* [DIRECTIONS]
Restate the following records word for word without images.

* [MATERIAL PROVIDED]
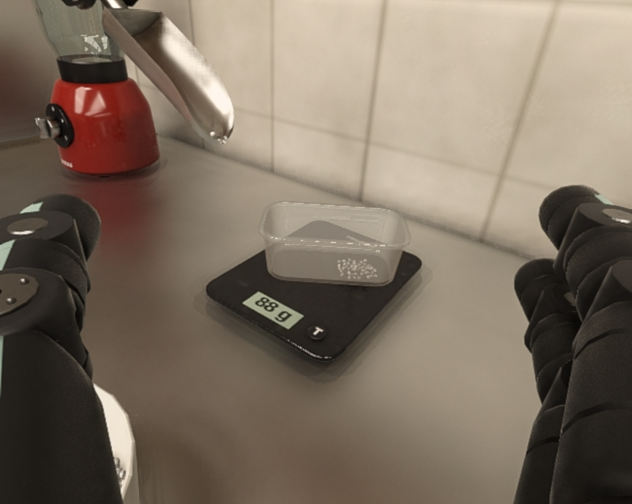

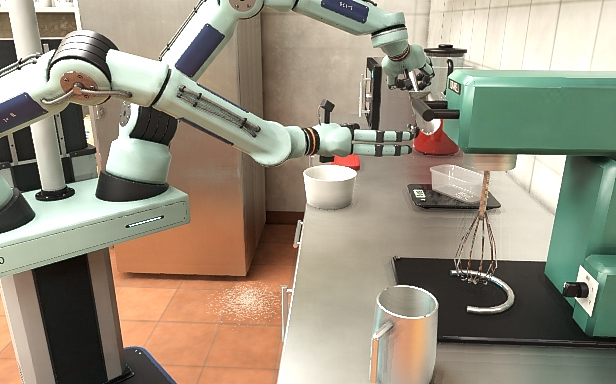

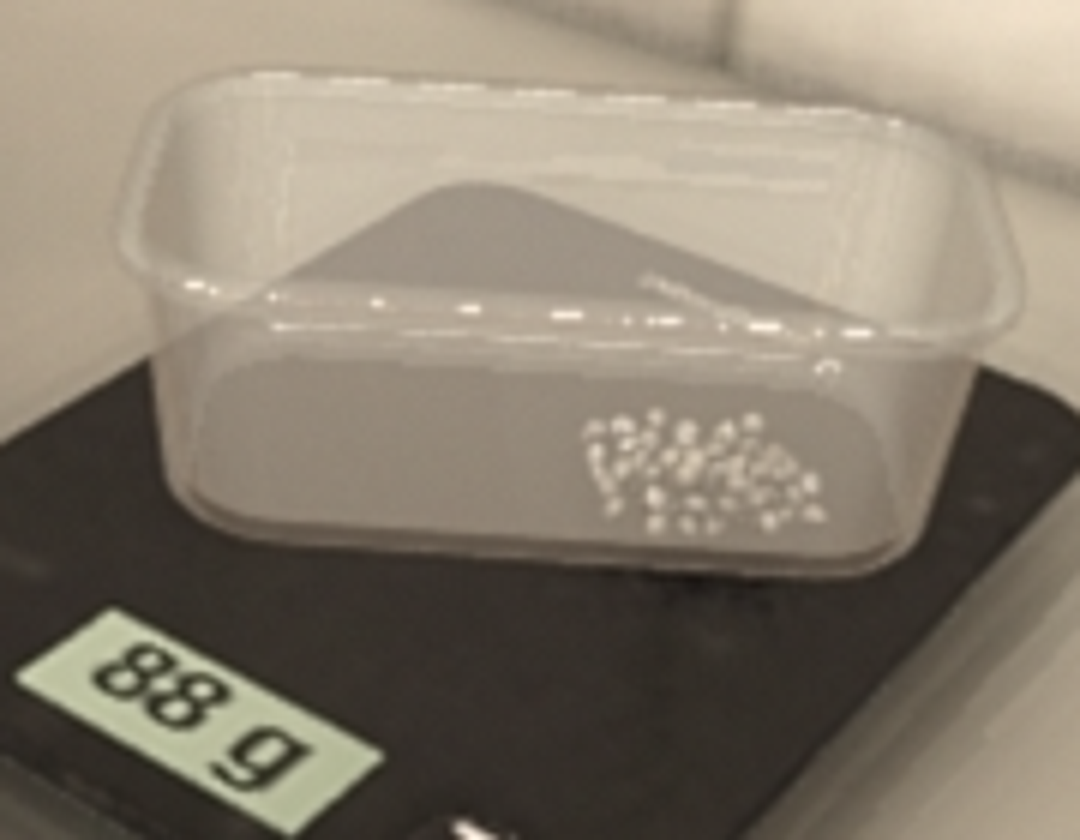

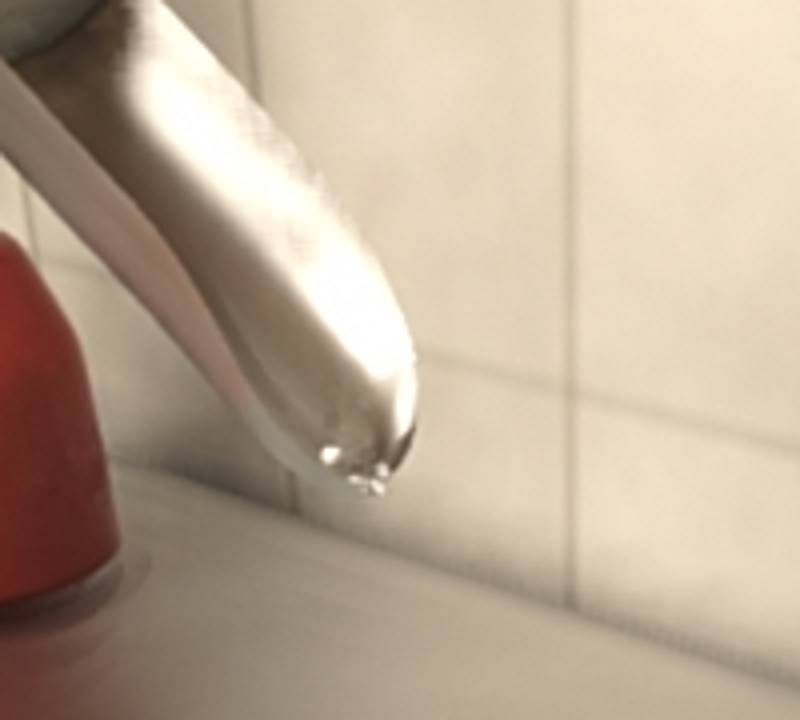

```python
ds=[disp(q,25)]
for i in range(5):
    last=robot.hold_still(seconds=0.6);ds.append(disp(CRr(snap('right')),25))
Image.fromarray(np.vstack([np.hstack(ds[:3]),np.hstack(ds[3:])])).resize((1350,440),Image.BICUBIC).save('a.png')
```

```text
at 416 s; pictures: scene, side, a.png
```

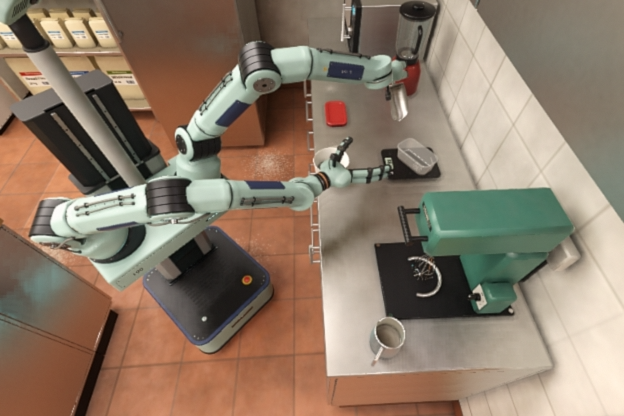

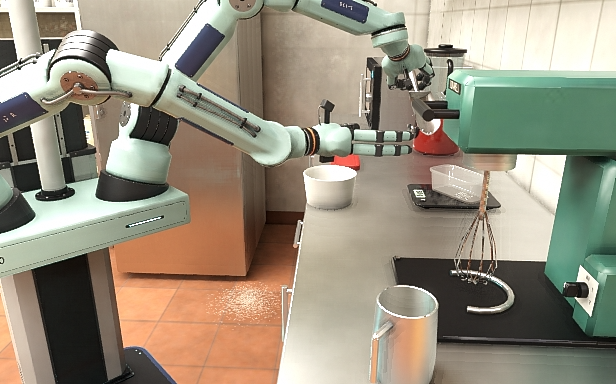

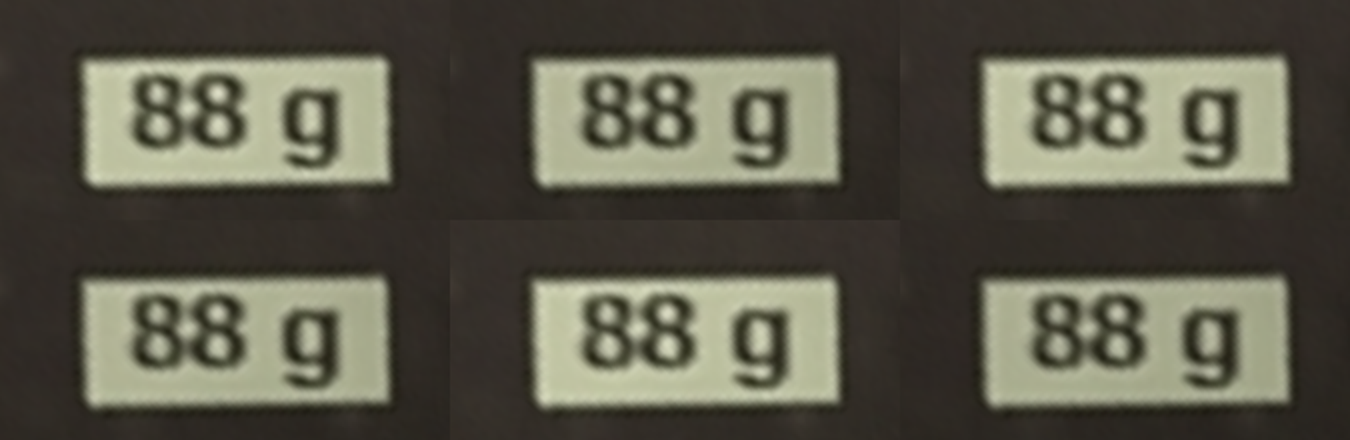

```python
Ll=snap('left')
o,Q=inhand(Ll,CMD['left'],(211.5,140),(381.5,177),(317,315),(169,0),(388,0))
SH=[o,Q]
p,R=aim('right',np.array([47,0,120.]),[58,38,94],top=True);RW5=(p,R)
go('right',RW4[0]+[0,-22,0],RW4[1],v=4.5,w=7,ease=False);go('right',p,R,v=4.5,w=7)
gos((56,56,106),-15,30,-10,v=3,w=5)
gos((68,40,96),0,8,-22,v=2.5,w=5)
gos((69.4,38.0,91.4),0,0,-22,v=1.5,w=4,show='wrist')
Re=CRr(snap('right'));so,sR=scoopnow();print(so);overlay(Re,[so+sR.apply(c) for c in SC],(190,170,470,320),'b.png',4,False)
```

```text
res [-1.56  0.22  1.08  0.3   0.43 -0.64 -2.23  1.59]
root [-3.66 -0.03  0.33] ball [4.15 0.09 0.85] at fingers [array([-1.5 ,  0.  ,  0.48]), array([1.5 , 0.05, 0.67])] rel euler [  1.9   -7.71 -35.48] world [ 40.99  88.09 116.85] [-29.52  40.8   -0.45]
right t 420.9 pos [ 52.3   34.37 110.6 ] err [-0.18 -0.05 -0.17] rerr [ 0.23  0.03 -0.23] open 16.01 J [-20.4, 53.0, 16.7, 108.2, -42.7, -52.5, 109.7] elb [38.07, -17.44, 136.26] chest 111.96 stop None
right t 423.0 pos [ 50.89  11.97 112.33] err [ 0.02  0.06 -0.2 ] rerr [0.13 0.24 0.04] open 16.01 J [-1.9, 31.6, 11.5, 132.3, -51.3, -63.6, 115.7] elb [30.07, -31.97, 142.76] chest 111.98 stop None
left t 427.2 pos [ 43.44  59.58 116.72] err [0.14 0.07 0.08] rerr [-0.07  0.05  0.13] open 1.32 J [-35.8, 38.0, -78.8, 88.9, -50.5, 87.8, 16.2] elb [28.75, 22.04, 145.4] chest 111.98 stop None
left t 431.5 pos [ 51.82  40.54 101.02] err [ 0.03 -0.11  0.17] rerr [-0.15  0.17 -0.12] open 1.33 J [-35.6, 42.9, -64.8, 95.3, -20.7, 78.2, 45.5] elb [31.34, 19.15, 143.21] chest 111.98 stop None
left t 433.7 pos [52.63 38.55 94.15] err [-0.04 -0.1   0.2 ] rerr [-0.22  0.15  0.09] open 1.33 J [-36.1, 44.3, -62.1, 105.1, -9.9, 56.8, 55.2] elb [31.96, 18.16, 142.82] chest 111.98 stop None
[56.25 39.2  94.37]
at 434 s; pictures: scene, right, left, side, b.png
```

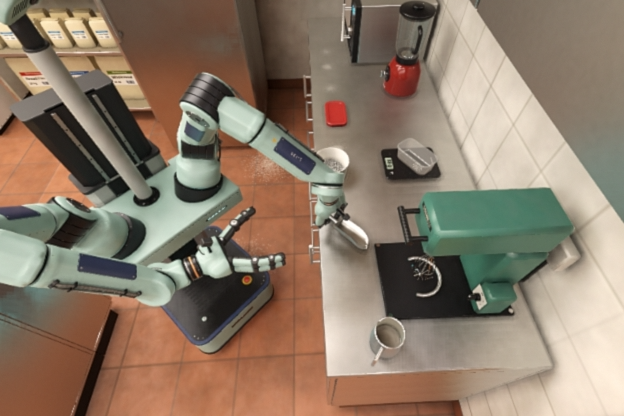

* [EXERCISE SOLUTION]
```python
ds=[disp(q,25)]
for i in range(5):
    last=robot.hold_still(seconds=0.6);ds.append(disp(CRr(snap('right')),25))
Image.fromarray(np.vstack([np.hstack(ds[:3]),np.hstack(ds[3:])])).resize((1350,440),Image.BICUBIC).save('a.png')
```

```text
at 416 s; pictures: scene, side, a.png
```




```python
Ll=snap('left')
o,Q=inhand(Ll,CMD['left'],(211.5,140),(381.5,177),(317,315),(169,0),(388,0))
SH=[o,Q]
p,R=aim('right',np.array([47,0,120.]),[58,38,94],top=True);RW5=(p,R)
go('right',RW4[0]+[0,-22,0],RW4[1],v=4.5,w=7,ease=False);go('right',p,R,v=4.5,w=7)
gos((56,56,106),-15,30,-10,v=3,w=5)
gos((68,40,96),0,8,-22,v=2.5,w=5)
gos((69.4,38.0,91.4),0,0,-22,v=1.5,w=4,show='wrist')
Re=CRr(snap('right'));so,sR=scoopnow();print(so);overlay(Re,[so+sR.apply(c) for c in SC],(190,170,470,320),'b.png',4,False)
```

```text
res [-1.56  0.22  1.08  0.3   0.43 -0.64 -2.23  1.59]
root [-3.66 -0.03  0.33] ball [4.15 0.09 0.85] at fingers [array([-1.5 ,  0.  ,  0.48]), array([1.5 , 0.05, 0.67])] rel euler [  1.9   -7.71 -35.48] world [ 40.99  88.09 116.85] [-29.52  40.8   -0.45]
right t 420.9 pos [ 52.3   34.37 110.6 ] err [-0.18 -0.05 -0.17] rerr [ 0.23  0.03 -0.23] open 16.01 J [-20.4, 53.0, 16.7, 108.2, -42.7, -52.5, 109.7] elb [38.07, -17.44, 136.26] chest 111.96 stop None
right t 423.0 pos [ 50.89  11.97 112.33] err [ 0.02  0.06 -0.2 ] rerr [0.13 0.24 0.04] open 16.01 J [-1.9, 31.6, 11.5, 132.3, -51.3, -63.6, 115.7] elb [30.07, -31.97, 142.76] chest 111.98 stop None
left t 427.2 pos [ 43.44  59.58 116.72] err [0.14 0.07 0.08] rerr [-0.07  0.05  0.13] open 1.32 J [-35.8, 38.0, -78.8, 88.9, -50.5, 87.8, 16.2] elb [28.75, 22.04, 145.4] chest 111.98 stop None
left t 431.5 pos [ 51.82  40.54 101.02] err [ 0.03 -0.11  0.17] rerr [-0.15  0.17 -0.12] open 1.33 J [-35.6, 42.9, -64.8, 95.3, -20.7, 78.2, 45.5] elb [31.34, 19.15, 143.21] chest 111.98 stop None
left t 433.7 pos [52.63 38.55 94.15] err [-0.04 -0.1   0.2 ] rerr [-0.22  0.15  0.09] open 1.33 J [-36.1, 44.3, -62.1, 105.1, -9.9, 56.8, 55.2] elb [31.96, 18.16, 142.82] chest 111.98 stop None
[56.25 39.2  94.37]
at 434 s; pictures: scene, right, left, side, b.png
```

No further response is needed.